The Greek language has different names for different types of love: Philia, Caritas, Pragma, Eros, Agape.
Those who regard Love to be an all-permeating force at the very essence of being look at Agape as the all-embracing spiritual love which descends from higher realms of existence down into the world, to embrace all beings in unconditional love. Agape is the love that asks no questions and places no demands – all are loved just because. It is this descending unconditional love that awakens the hearts of spiritual beings, radiating upon the world like the warming, inspiring glow of a million suns.
Eros is the ascending aspect of Love, the irresistible, mighty drive to reach up, commune and become from a singular ‘me’ a larger, collective ‘we’. Some view Eros to be the very drive that causes atoms to commune and become molecules, molecules to cells, and cells to organisms. It is this force which compels humans to become couples, tribes and communities and it can be persuasive enough to make you lose your appetite and sleep until you have done so.
There is a narrow view of erotic love, which confines its meaning to couple relationships; but in the larger sense, Eros is the same invisible force that drives us, humans, to dance with others, share meals with others, embrace each other, and share our most intimate thoughts and feelings with each other.
Humans are a complex animal: we hunt, feed and mate, but we also build cities and countries, invent things, tell stories, and ask deep questions about meaning and values. To be fulfilled in our erotic communion with another, we need to be met at the depth of our complexity – and if we are preoccupied about what makes life worth living, or how to alleviate suffering in the world, we thrive in conversations with others who share the same passions and in shared action towards mutual goals.

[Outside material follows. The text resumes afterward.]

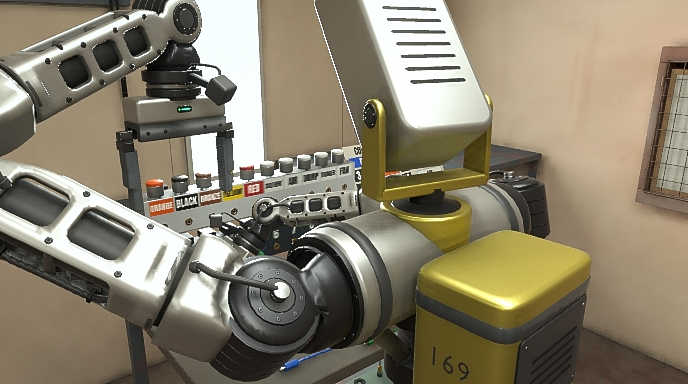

At the same time, with greater complexity arise greater problems, and often a deep level of psychological development leaves us detached from more primordial aspects of our existence. We gain greater intelligence, and we lose some of our instincts. Our greater conversation partners or activism buddies often do not touch us or move with us as we’d like; or our best lovers and dance partners don’t meet our mental depth, and we are left wanting.

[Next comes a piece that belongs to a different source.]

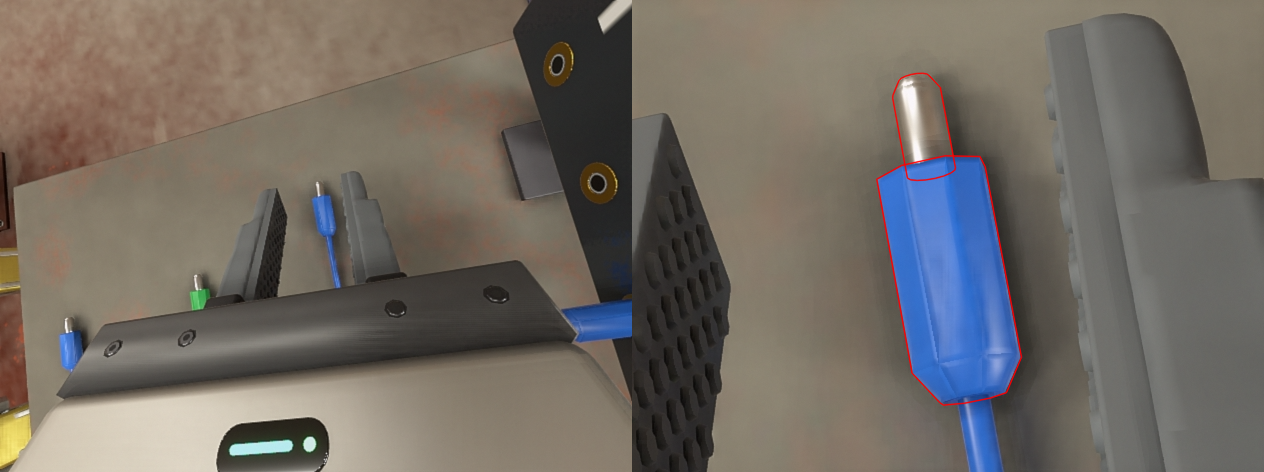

This is where our best friend, the Dog, is there to help out: living with our animal family members we connect with them at the primordial aspects of our being that we have otherwise largely disowned: touch and movement. Because our dogs are not human, we have no expectations from them for deep mental connection, and where a friend who fails to listen to your dreams and passions will disappoint you, a dog will not, because he’s not supposed to do anything else but eat, sleep, mate or not, and play.
|Trading Hugs for Food!|
Ideally, erotic relating would be the meeting of two beings who commune at all the levels of their being, from the simple, primordial, animal aspects of their self, to the highest peaks or deepest depth of thinking, feeling and acting: we touch together, move together, talk together and act together. In reality, this is rare, if at all possible, so we seek the human companions of the equally complex men and women for living, working and playing with; and we rely on our dogs for affectionate touch, caresses, hugs and kisses, and we walk with them, run with them, swim with them. Unlike children, they never grow up to shy away from your kiss (“Ew, mom!”) or from shared activities.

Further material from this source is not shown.